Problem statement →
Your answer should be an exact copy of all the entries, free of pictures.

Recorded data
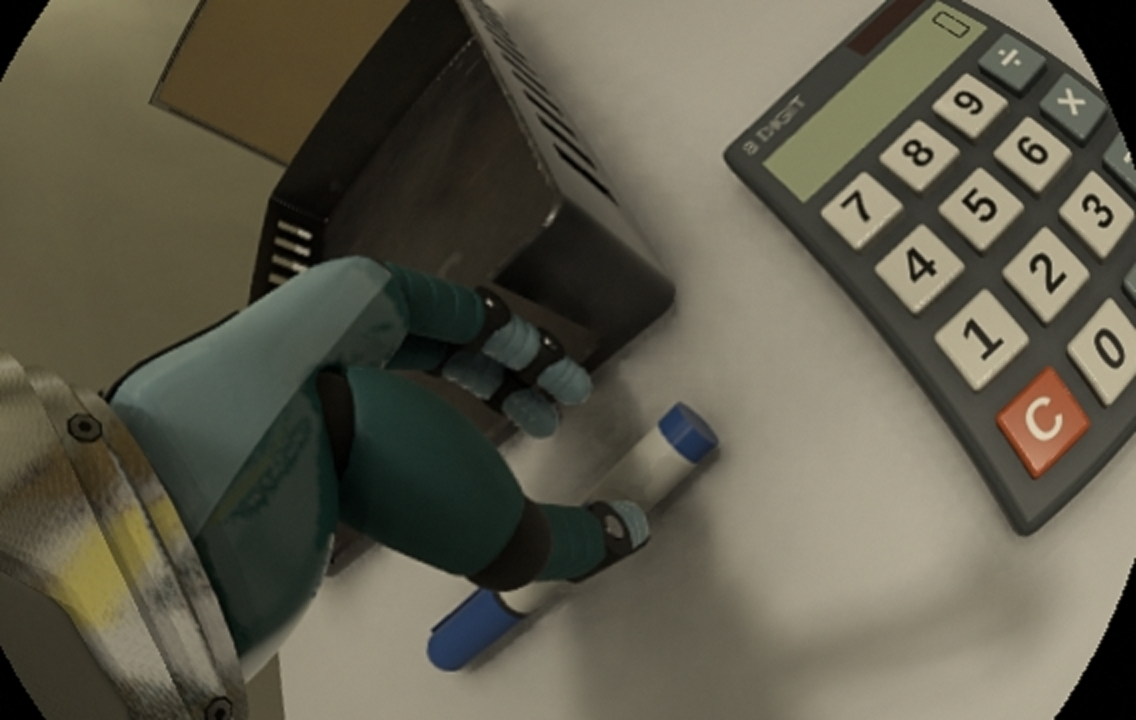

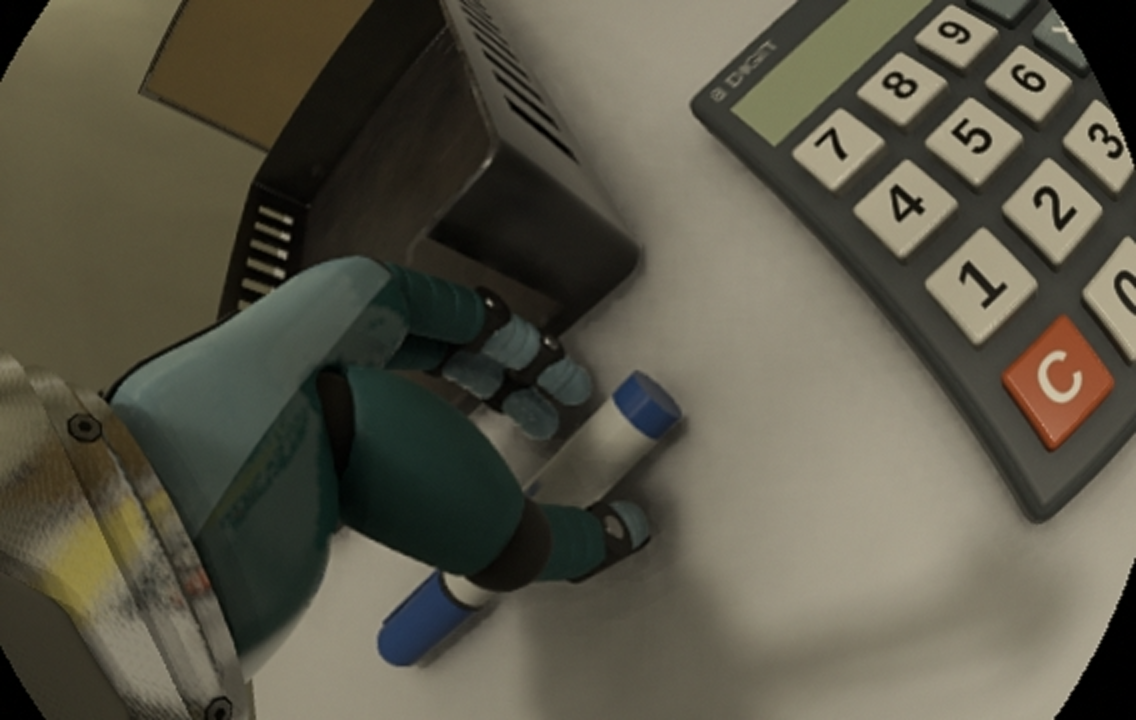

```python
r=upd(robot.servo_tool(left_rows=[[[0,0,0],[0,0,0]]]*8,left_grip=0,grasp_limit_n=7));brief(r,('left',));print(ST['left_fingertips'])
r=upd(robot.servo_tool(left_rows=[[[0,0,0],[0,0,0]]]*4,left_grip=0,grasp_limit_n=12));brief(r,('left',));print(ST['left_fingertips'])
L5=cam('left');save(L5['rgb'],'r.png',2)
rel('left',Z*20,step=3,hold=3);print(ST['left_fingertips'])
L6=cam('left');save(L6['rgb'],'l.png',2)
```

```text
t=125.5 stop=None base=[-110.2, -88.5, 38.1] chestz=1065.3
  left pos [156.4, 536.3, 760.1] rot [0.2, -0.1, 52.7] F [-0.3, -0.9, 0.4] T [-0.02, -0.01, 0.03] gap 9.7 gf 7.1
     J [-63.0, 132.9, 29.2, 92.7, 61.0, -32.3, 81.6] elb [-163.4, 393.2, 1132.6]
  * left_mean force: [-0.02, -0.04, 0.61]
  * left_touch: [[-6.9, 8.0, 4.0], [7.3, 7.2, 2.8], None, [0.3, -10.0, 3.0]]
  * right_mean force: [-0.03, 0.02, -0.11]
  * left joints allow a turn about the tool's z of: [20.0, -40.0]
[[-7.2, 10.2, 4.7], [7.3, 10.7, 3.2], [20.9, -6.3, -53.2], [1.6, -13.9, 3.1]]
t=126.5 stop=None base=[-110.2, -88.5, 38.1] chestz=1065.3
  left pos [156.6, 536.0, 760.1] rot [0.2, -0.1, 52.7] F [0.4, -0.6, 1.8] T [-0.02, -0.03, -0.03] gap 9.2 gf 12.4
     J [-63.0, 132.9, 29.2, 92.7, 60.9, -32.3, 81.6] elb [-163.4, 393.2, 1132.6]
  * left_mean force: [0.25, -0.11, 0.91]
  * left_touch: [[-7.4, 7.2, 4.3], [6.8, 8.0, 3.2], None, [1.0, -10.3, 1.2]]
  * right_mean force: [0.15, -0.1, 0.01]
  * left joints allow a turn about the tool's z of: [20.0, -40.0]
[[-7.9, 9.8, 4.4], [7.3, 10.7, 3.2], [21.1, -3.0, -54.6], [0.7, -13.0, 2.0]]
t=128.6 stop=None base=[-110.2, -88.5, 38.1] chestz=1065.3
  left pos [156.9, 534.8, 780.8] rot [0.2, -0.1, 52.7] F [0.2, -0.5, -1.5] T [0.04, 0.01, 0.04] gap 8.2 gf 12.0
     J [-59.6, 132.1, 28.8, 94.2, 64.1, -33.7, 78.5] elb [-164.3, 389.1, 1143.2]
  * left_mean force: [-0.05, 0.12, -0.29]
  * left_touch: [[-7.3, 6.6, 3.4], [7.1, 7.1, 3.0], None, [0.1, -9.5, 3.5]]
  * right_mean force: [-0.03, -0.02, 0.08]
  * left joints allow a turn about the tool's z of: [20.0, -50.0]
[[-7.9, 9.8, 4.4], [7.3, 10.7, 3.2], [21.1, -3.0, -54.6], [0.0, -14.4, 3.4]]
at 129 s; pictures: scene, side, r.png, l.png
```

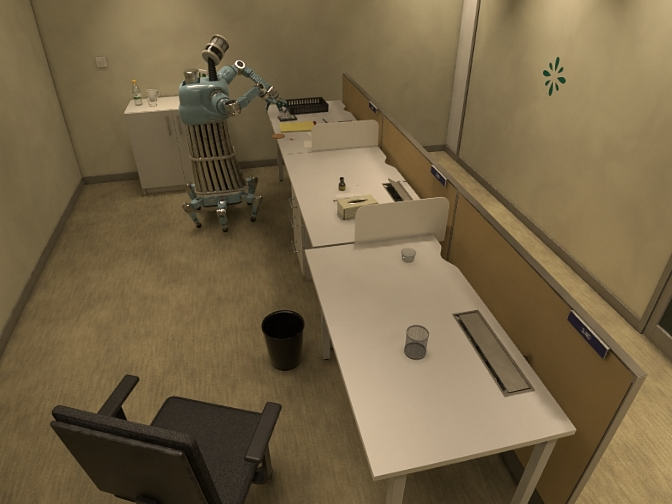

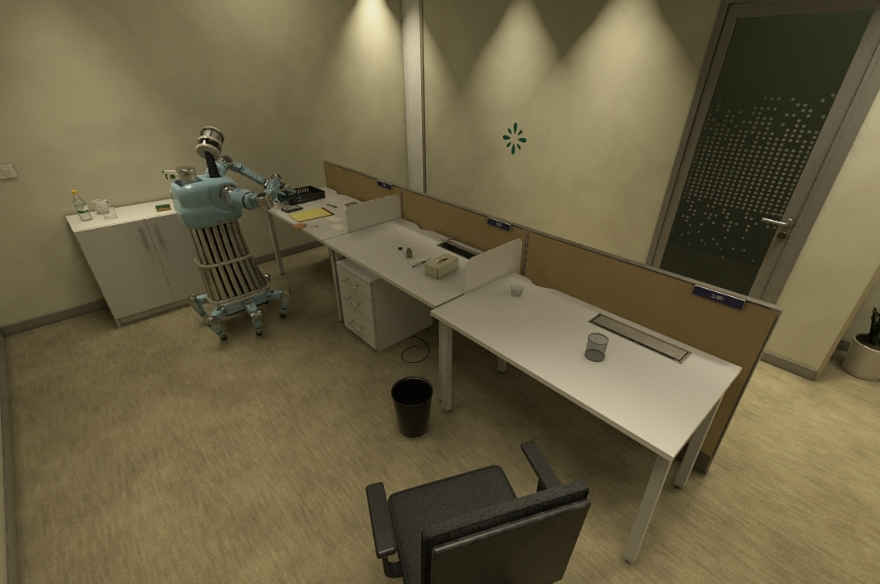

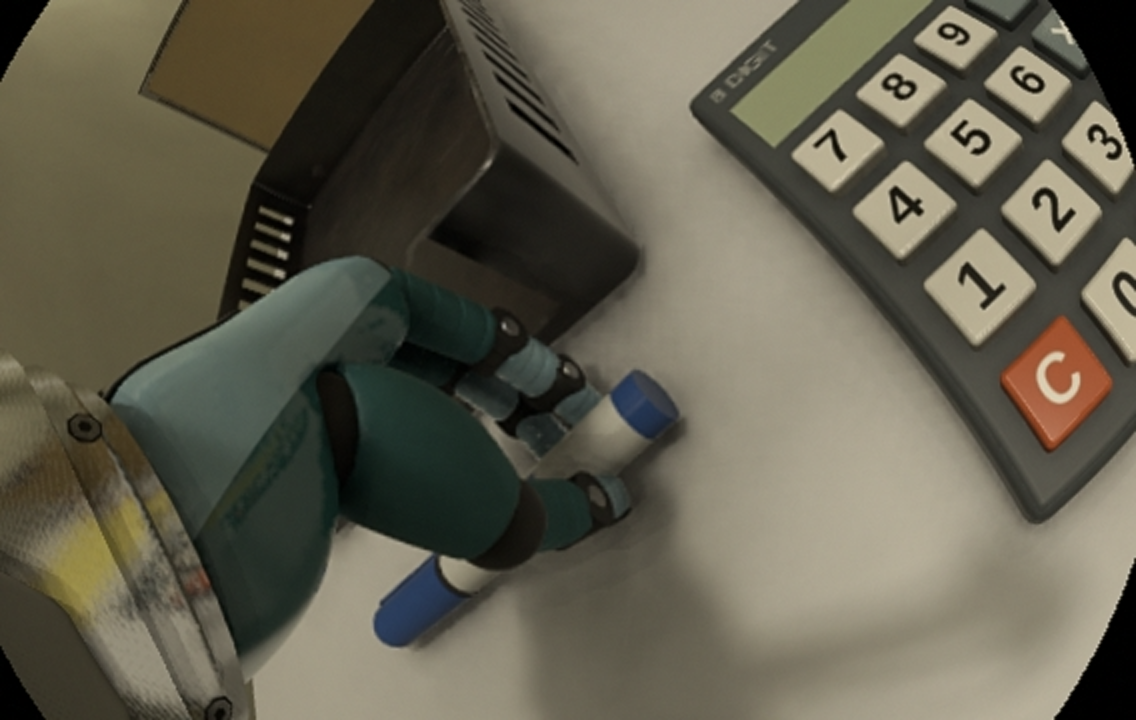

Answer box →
```python
r=upd(robot.servo_tool(left_rows=[[[0,0,0],[0,0,0]]]*8,left_grip=0,grasp_limit_n=7));brief(r,('left',));print(ST['left_fingertips'])
r=upd(robot.servo_tool(left_rows=[[[0,0,0],[0,0,0]]]*4,left_grip=0,grasp_limit_n=12));brief(r,('left',));print(ST['left_fingertips'])
L5=cam('left');save(L5['rgb'],'r.png',2)
rel('left',Z*20,step=3,hold=3);print(ST['left_fingertips'])
L6=cam('left');save(L6['rgb'],'l.png',2)
```

```text
t=125.5 stop=None base=[-110.2, -88.5, 38.1] chestz=1065.3
  left pos [156.4, 536.3, 760.1] rot [0.2, -0.1, 52.7] F [-0.3, -0.9, 0.4] T [-0.02, -0.01, 0.03] gap 9.7 gf 7.1
     J [-63.0, 132.9, 29.2, 92.7, 61.0, -32.3, 81.6] elb [-163.4, 393.2, 1132.6]
  * left_mean force: [-0.02, -0.04, 0.61]
  * left_touch: [[-6.9, 8.0, 4.0], [7.3, 7.2, 2.8], None, [0.3, -10.0, 3.0]]
  * right_mean force: [-0.03, 0.02, -0.11]
  * left joints allow a turn about the tool's z of: [20.0, -40.0]
[[-7.2, 10.2, 4.7], [7.3, 10.7, 3.2], [20.9, -6.3, -53.2], [1.6, -13.9, 3.1]]
t=126.5 stop=None base=[-110.2, -88.5, 38.1] chestz=1065.3
  left pos [156.6, 536.0, 760.1] rot [0.2, -0.1, 52.7] F [0.4, -0.6, 1.8] T [-0.02, -0.03, -0.03] gap 9.2 gf 12.4
     J [-63.0, 132.9, 29.2, 92.7, 60.9, -32.3, 81.6] elb [-163.4, 393.2, 1132.6]
  * left_mean force: [0.25, -0.11, 0.91]
  * left_touch: [[-7.4, 7.2, 4.3], [6.8, 8.0, 3.2], None, [1.0, -10.3, 1.2]]
  * right_mean force: [0.15, -0.1, 0.01]
  * left joints allow a turn about the tool's z of: [20.0, -40.0]
[[-7.9, 9.8, 4.4], [7.3, 10.7, 3.2], [21.1, -3.0, -54.6], [0.7, -13.0, 2.0]]
t=128.6 stop=None base=[-110.2, -88.5, 38.1] chestz=1065.3
  left pos [156.9, 534.8, 780.8] rot [0.2, -0.1, 52.7] F [0.2, -0.5, -1.5] T [0.04, 0.01, 0.04] gap 8.2 gf 12.0
     J [-59.6, 132.1, 28.8, 94.2, 64.1, -33.7, 78.5] elb [-164.3, 389.1, 1143.2]
  * left_mean force: [-0.05, 0.12, -0.29]
  * left_touch: [[-7.3, 6.6, 3.4], [7.1, 7.1, 3.0], None, [0.1, -9.5, 3.5]]
  * right_mean force: [-0.03, -0.02, 0.08]
  * left joints allow a turn about the tool's z of: [20.0, -50.0]
[[-7.9, 9.8, 4.4], [7.3, 10.7, 3.2], [21.1, -3.0, -54.6], [0.0, -14.4, 3.4]]
at 129 s; pictures: scene, side, r.png, l.png
```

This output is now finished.